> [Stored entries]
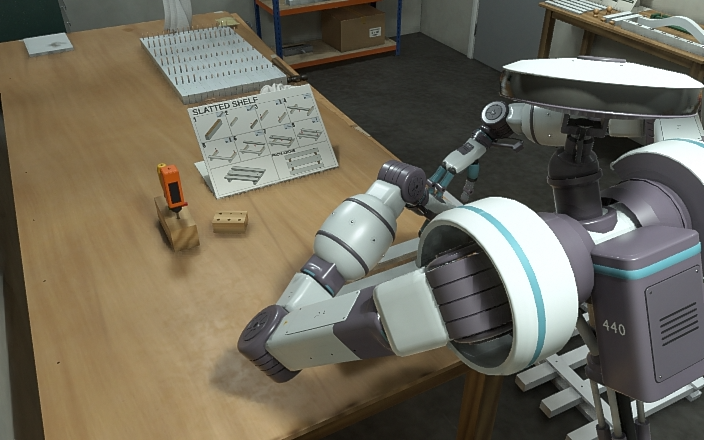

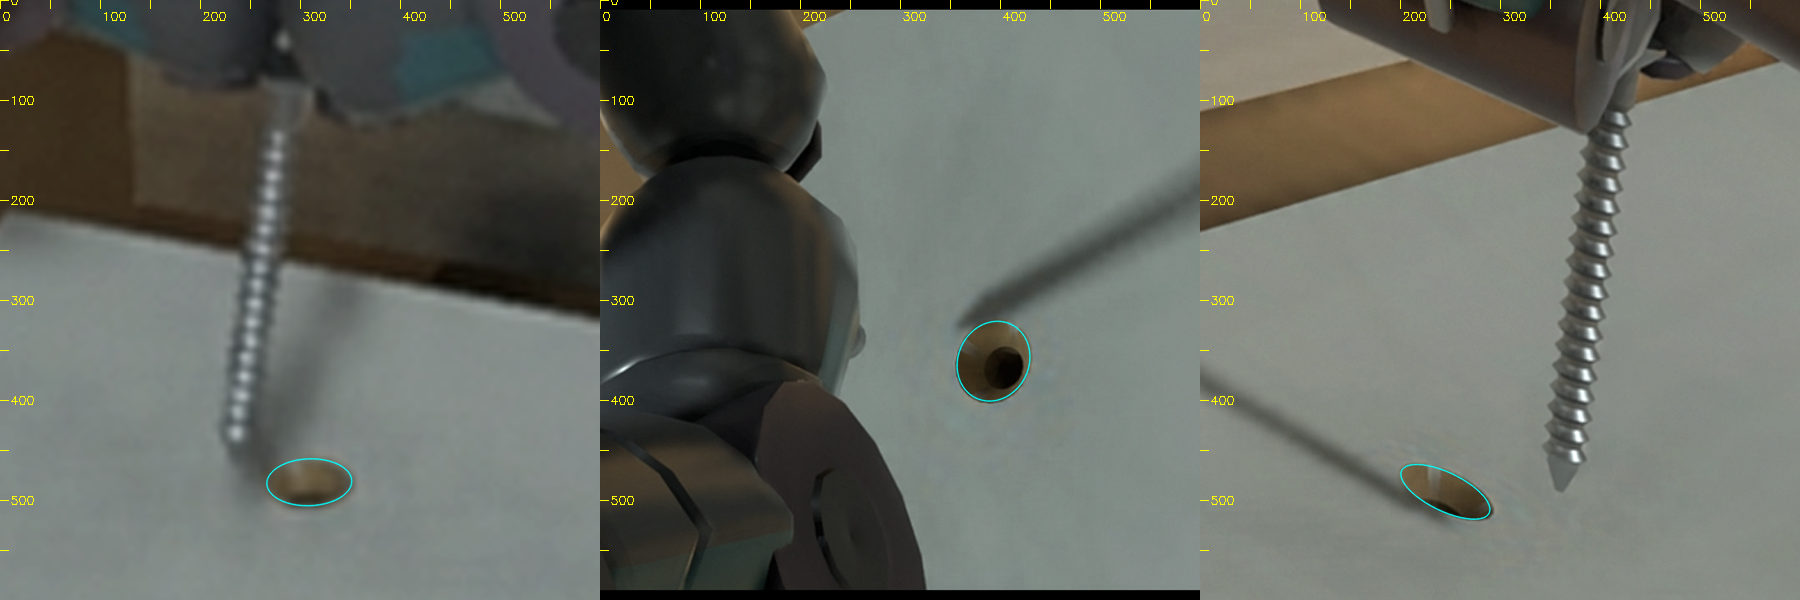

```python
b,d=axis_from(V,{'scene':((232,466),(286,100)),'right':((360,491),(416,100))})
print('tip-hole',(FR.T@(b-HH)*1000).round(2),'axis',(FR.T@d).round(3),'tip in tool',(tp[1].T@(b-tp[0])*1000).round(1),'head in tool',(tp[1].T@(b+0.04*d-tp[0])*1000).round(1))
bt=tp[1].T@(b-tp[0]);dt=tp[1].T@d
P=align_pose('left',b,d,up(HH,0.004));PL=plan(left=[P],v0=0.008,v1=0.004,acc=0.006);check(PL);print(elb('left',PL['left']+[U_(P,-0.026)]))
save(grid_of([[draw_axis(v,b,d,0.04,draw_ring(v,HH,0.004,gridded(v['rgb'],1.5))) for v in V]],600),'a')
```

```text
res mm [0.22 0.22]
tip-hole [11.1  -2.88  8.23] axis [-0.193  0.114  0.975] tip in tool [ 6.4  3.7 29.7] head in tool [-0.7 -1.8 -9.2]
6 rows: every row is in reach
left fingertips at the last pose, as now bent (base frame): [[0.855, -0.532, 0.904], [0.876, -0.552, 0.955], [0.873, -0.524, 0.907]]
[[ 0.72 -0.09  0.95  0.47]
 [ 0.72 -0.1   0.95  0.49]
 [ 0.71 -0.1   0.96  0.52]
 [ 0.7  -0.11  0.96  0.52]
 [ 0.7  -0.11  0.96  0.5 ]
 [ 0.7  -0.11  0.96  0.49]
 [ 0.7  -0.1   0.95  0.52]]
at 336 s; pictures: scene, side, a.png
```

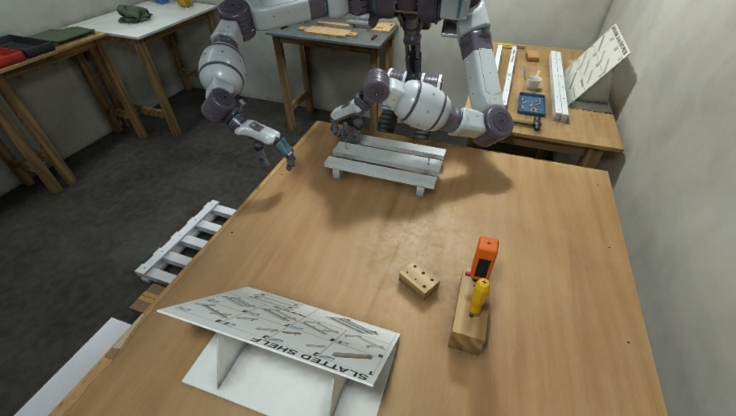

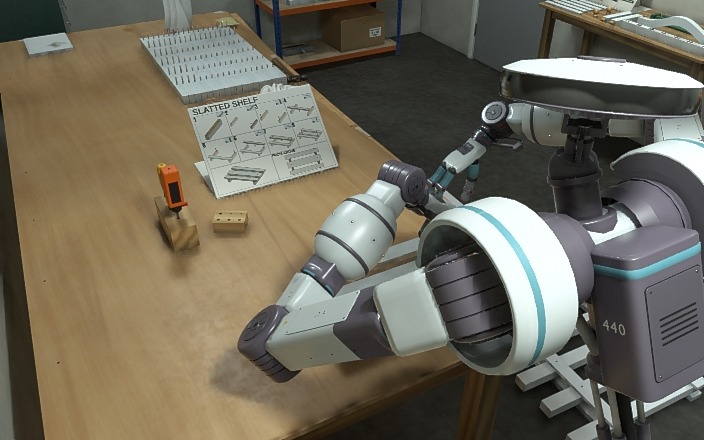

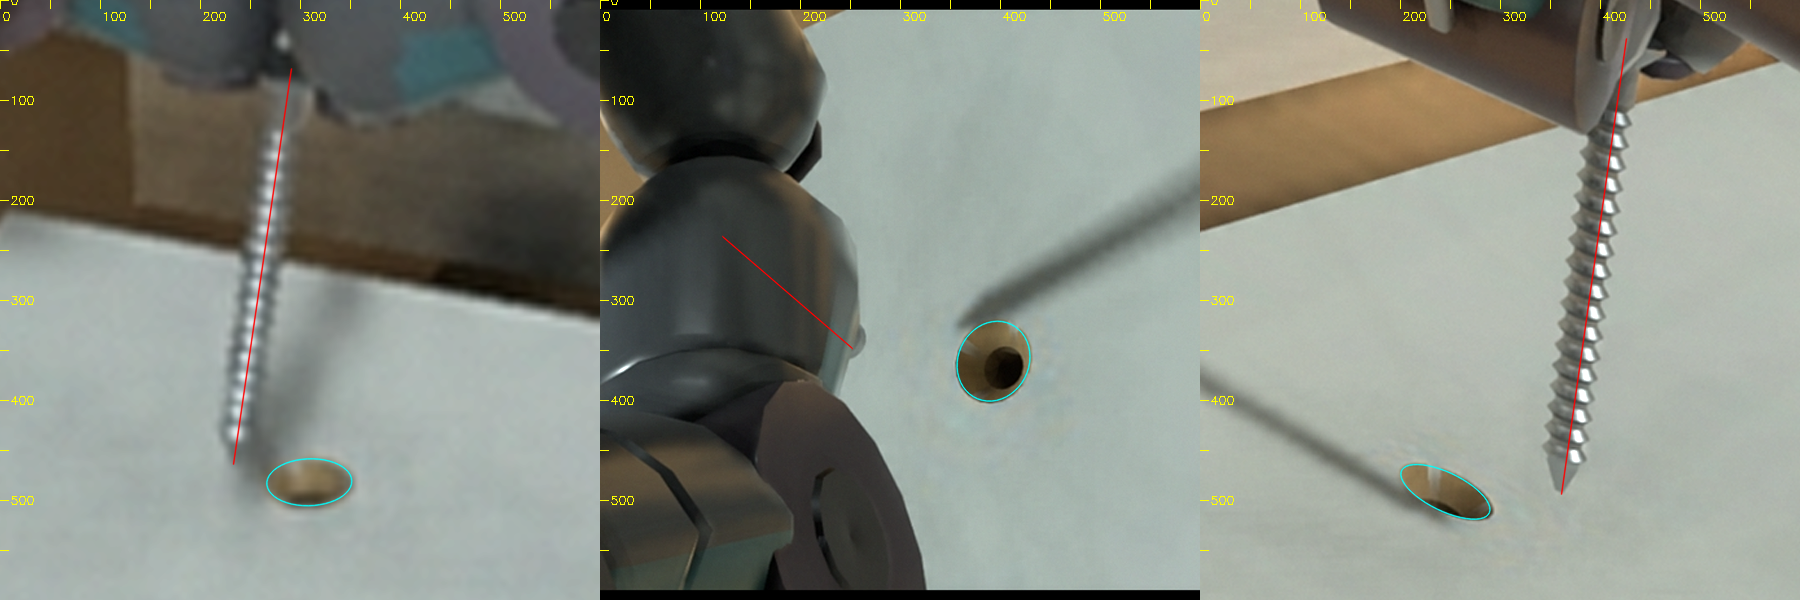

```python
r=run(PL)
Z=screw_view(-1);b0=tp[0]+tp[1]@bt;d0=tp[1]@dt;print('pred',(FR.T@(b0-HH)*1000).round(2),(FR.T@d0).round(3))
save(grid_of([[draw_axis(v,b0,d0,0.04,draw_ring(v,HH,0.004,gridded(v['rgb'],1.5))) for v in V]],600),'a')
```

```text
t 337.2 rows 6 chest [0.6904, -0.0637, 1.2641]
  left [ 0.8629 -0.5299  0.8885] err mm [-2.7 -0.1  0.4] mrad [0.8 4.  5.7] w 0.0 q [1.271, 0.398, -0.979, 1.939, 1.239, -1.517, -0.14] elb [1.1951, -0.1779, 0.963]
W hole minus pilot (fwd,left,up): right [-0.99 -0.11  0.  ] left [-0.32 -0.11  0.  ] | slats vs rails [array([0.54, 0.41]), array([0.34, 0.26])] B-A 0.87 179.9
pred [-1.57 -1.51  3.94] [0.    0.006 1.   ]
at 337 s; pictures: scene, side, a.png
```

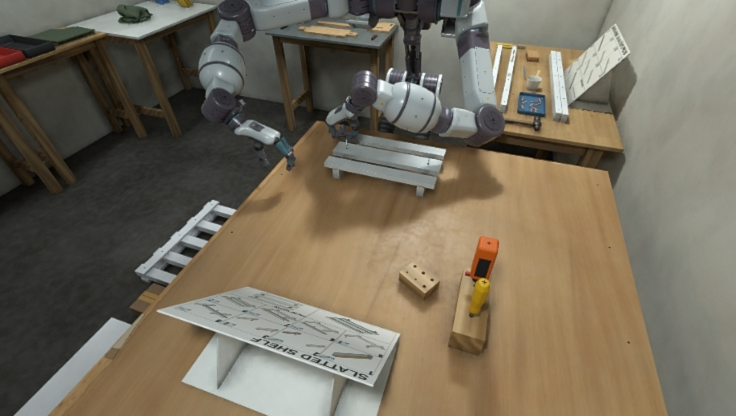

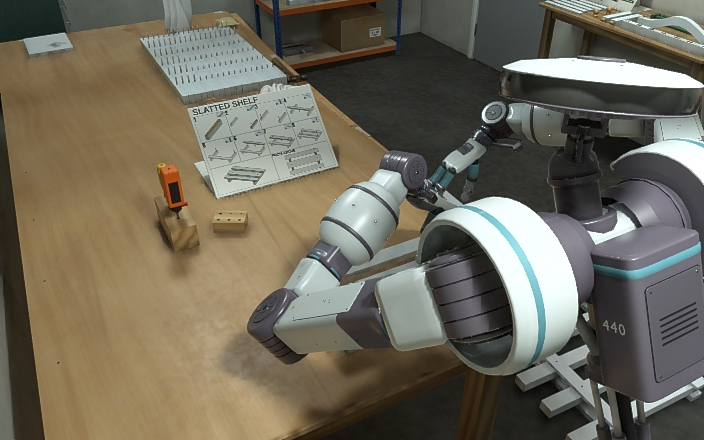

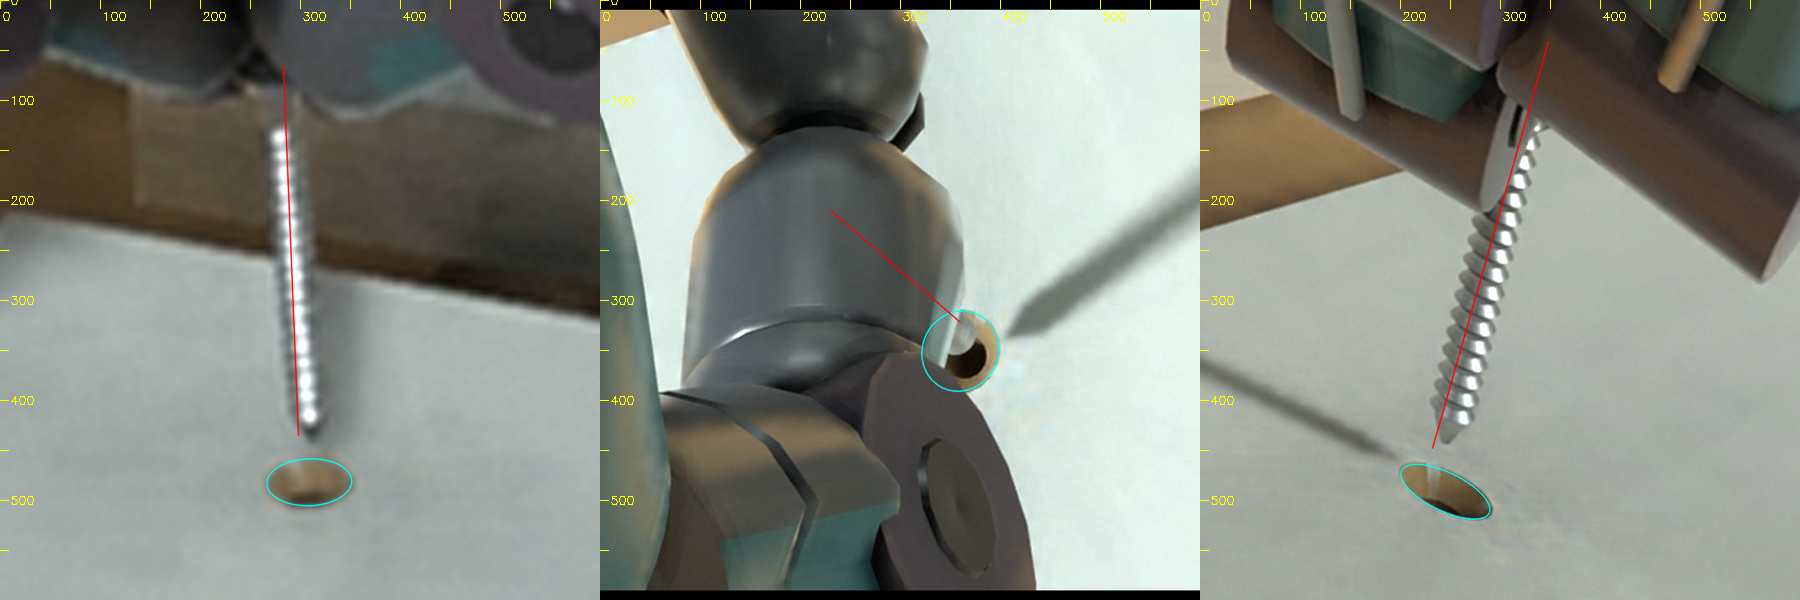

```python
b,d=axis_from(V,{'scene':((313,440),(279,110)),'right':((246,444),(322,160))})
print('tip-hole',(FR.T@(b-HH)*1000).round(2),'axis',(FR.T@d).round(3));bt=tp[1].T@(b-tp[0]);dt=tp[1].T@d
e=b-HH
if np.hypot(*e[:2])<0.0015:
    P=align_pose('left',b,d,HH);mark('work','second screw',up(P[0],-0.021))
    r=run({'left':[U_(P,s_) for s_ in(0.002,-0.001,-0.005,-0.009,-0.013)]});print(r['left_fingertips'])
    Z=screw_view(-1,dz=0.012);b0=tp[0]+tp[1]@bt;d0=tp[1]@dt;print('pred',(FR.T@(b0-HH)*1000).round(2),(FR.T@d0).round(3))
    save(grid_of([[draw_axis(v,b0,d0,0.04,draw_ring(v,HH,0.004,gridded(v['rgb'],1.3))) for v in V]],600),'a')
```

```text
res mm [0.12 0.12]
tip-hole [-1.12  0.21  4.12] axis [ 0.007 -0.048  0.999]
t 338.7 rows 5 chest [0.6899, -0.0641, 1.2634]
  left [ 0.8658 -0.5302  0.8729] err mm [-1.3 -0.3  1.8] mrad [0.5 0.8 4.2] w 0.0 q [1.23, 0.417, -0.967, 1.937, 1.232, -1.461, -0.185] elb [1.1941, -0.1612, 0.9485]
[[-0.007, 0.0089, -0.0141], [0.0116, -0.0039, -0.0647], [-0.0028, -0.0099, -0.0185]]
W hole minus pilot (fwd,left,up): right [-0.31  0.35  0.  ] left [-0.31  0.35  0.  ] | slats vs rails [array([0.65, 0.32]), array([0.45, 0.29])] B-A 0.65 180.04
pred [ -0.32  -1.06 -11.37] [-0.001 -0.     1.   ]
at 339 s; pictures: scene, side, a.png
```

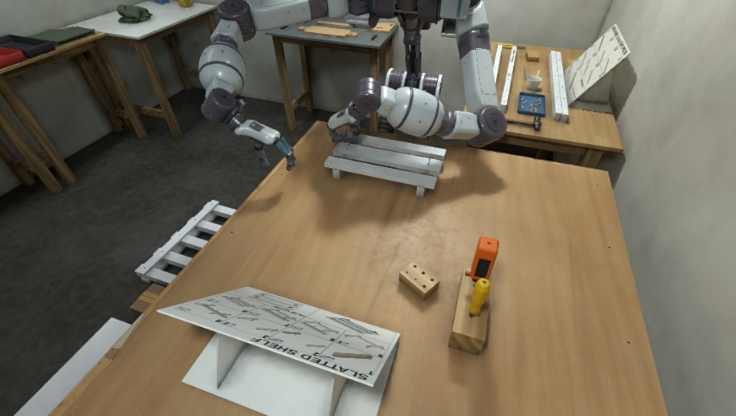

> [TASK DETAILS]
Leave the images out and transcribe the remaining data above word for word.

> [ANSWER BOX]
```python
b,d=axis_from(V,{'scene':((232,466),(286,100)),'right':((360,491),(416,100))})
print('tip-hole',(FR.T@(b-HH)*1000).round(2),'axis',(FR.T@d).round(3),'tip in tool',(tp[1].T@(b-tp[0])*1000).round(1),'head in tool',(tp[1].T@(b+0.04*d-tp[0])*1000).round(1))
bt=tp[1].T@(b-tp[0]);dt=tp[1].T@d
P=align_pose('left',b,d,up(HH,0.004));PL=plan(left=[P],v0=0.008,v1=0.004,acc=0.006);check(PL);print(elb('left',PL['left']+[U_(P,-0.026)]))
save(grid_of([[draw_axis(v,b,d,0.04,draw_ring(v,HH,0.004,gridded(v['rgb'],1.5))) for v in V]],600),'a')
```

```text
res mm [0.22 0.22]
tip-hole [11.1  -2.88  8.23] axis [-0.193  0.114  0.975] tip in tool [ 6.4  3.7 29.7] head in tool [-0.7 -1.8 -9.2]
6 rows: every row is in reach
left fingertips at the last pose, as now bent (base frame): [[0.855, -0.532, 0.904], [0.876, -0.552, 0.955], [0.873, -0.524, 0.907]]
[[ 0.72 -0.09  0.95  0.47]
 [ 0.72 -0.1   0.95  0.49]
 [ 0.71 -0.1   0.96  0.52]
 [ 0.7  -0.11  0.96  0.52]
 [ 0.7  -0.11  0.96  0.5 ]
 [ 0.7  -0.11  0.96  0.49]
 [ 0.7  -0.1   0.95  0.52]]
at 336 s; pictures: scene, side, a.png
```




```python
r=run(PL)
Z=screw_view(-1);b0=tp[0]+tp[1]@bt;d0=tp[1]@dt;print('pred',(FR.T@(b0-HH)*1000).round(2),(FR.T@d0).round(3))
save(grid_of([[draw_axis(v,b0,d0,0.04,draw_ring(v,HH,0.004,gridded(v['rgb'],1.5))) for v in V]],600),'a')
```

```text
t 337.2 rows 6 chest [0.6904, -0.0637, 1.2641]
  left [ 0.8629 -0.5299  0.8885] err mm [-2.7 -0.1  0.4] mrad [0.8 4.  5.7] w 0.0 q [1.271, 0.398, -0.979, 1.939, 1.239, -1.517, -0.14] elb [1.1951, -0.1779, 0.963]
W hole minus pilot (fwd,left,up): right [-0.99 -0.11  0.  ] left [-0.32 -0.11  0.  ] | slats vs rails [array([0.54, 0.41]), array([0.34, 0.26])] B-A 0.87 179.9
pred [-1.57 -1.51  3.94] [0.    0.006 1.   ]
at 337 s; pictures: scene, side, a.png
```




```python
b,d=axis_from(V,{'scene':((313,440),(279,110)),'right':((246,444),(322,160))})
print('tip-hole',(FR.T@(b-HH)*1000).round(2),'axis',(FR.T@d).round(3));bt=tp[1].T@(b-tp[0]);dt=tp[1].T@d
e=b-HH
if np.hypot(*e[:2])<0.0015:
    P=align_pose('left',b,d,HH);mark('work','second screw',up(P[0],-0.021))
    r=run({'left':[U_(P,s_) for s_ in(0.002,-0.001,-0.005,-0.009,-0.013)]});print(r['left_fingertips'])
    Z=screw_view(-1,dz=0.012);b0=tp[0]+tp[1]@bt;d0=tp[1]@dt;print('pred',(FR.T@(b0-HH)*1000).round(2),(FR.T@d0).round(3))
    save(grid_of([[draw_axis(v,b0,d0,0.04,draw_ring(v,HH,0.004,gridded(v['rgb'],1.3))) for v in V]],600),'a')
```

```text
res mm [0.12 0.12]
tip-hole [-1.12  0.21  4.12] axis [ 0.007 -0.048  0.999]
t 338.7 rows 5 chest [0.6899, -0.0641, 1.2634]
  left [ 0.8658 -0.5302  0.8729] err mm [-1.3 -0.3  1.8] mrad [0.5 0.8 4.2] w 0.0 q [1.23, 0.417, -0.967, 1.937, 1.232, -1.461, -0.185] elb [1.1941, -0.1612, 0.9485]
[[-0.007, 0.0089, -0.0141], [0.0116, -0.0039, -0.0647], [-0.0028, -0.0099, -0.0185]]
W hole minus pilot (fwd,left,up): right [-0.31  0.35  0.  ] left [-0.31  0.35  0.  ] | slats vs rails [array([0.65, 0.32]), array([0.45, 0.29])] B-A 0.65 180.04
pred [ -0.32  -1.06 -11.37] [-0.001 -0.     1.   ]
at 339 s; pictures: scene, side, a.png
```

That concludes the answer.